By 1968, the entire commercial sector was affected, and in January 1969 street violence broke out, notably at Ouerdanin where a dozen demonstrators lost their lives in confrontations with the forces of law and order. An alliance of discontent covering the commercial and agriculture sectors joined together to oppose Ben Salah who also lost the support of the dispossessed poorer peasants.

===Fall===
The system based around co-operatives had failed. When it came, the fall of Ben Salah was rapid. On 3 August 1969, he was dismissed, formally stripped of his ministerial posts the next month. On 22 September 1969, the president announced that the "socialist experience" was at an end ("la fin de l'expérience socialiste"). Ben Salah was also excluded from what had been renamed in 1964 as the Socialist Destourian Party, and had his seat in the national legislature withdrawn. He was accused of having abused the president's trust and having exploited, during the last few years, the president's poor health. (President Bourguiba would remain in office for nearly another twenty years, till 1987, and died only in 2000). On 25 May 1970 he was brought before the High Court. The charges, which implied presidential input, covered "High treason, lack of trust in the head of state, financial and administrative irregularities, falsification of statistics and political manoeuverings preparatory to a seizure of power" ("haute trahison, manque de confiance envers le chef de l'État, irrégularités financières et administratives, falsification de statistiques et manœuvres politiques en vue d'accaparer le pouvoir"). He was condemned to ten years of hard labour.

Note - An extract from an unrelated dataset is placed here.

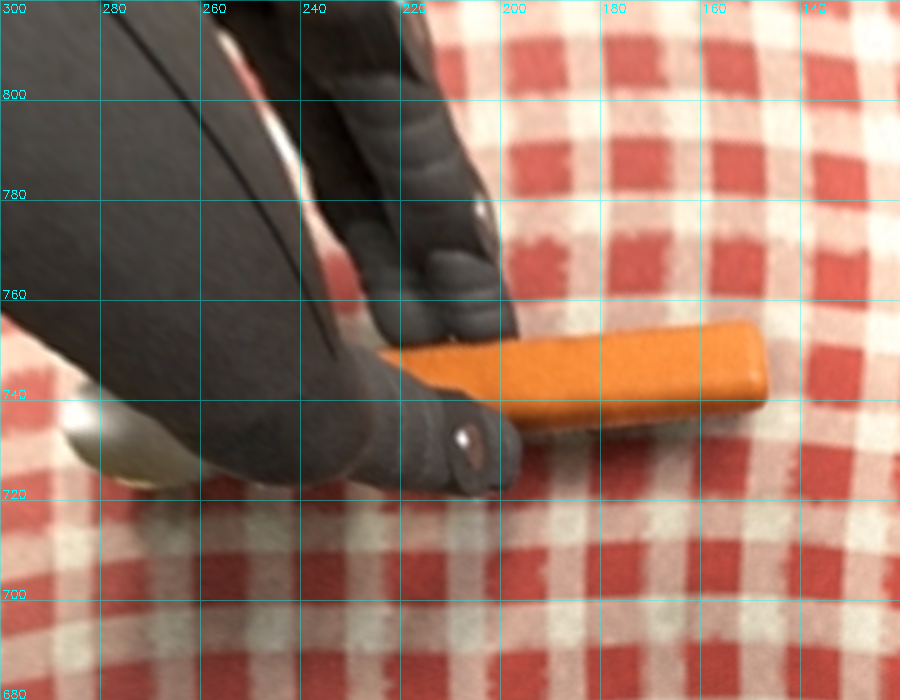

===Exile: long but not unbroken===
Ben Salah managed to escape from his prison in Tunis on 4 February 1973, and fled to Algeria where he was granted political asylum. Despite everything, he remained politically active. He founded the "Popular Unity Movement" ("Mouvement de l'unité populaire" - later the "Popular Unity Party"). In May 1988, one year after the régime change that brought a new president to power in Tunisia, Ben Salah received a pardon and returned to Tunisia after a fifteen-year exile. On 21 August 1989 he submitted an application to register the "Popular Unity Party", but the application was ignored. In September 1990, he found himself obliged to go back into exile, returning home definitively only in September 2000.

On 12 February 2011, following a further régime change, a renewed application to register the "Popular Unity Party" was submitted, and on 8 March 2011 the party which he served as General Secretary was finally authorised to undertake political activity. Ben Salah became the party's president on 13 May 2012.

==Honours==
=== Tunisian national honours===
- Grand Cordon of the Order of Independence (1965)

===Foreign honors===
- Algeria: Medal of Honor of the Republic of Algeria (3 January 2013)

==Publications==
- Témoignage d'Ahmed Ben Salah sur son parcours national et international, Zaghouan, Fondation Temimi pour la recherche scientifique et l'information, 2002.
- Pour rétablir la vérité : réformes et développement en Tunisie, 1961-1969, Tunis, Cérès, 2008.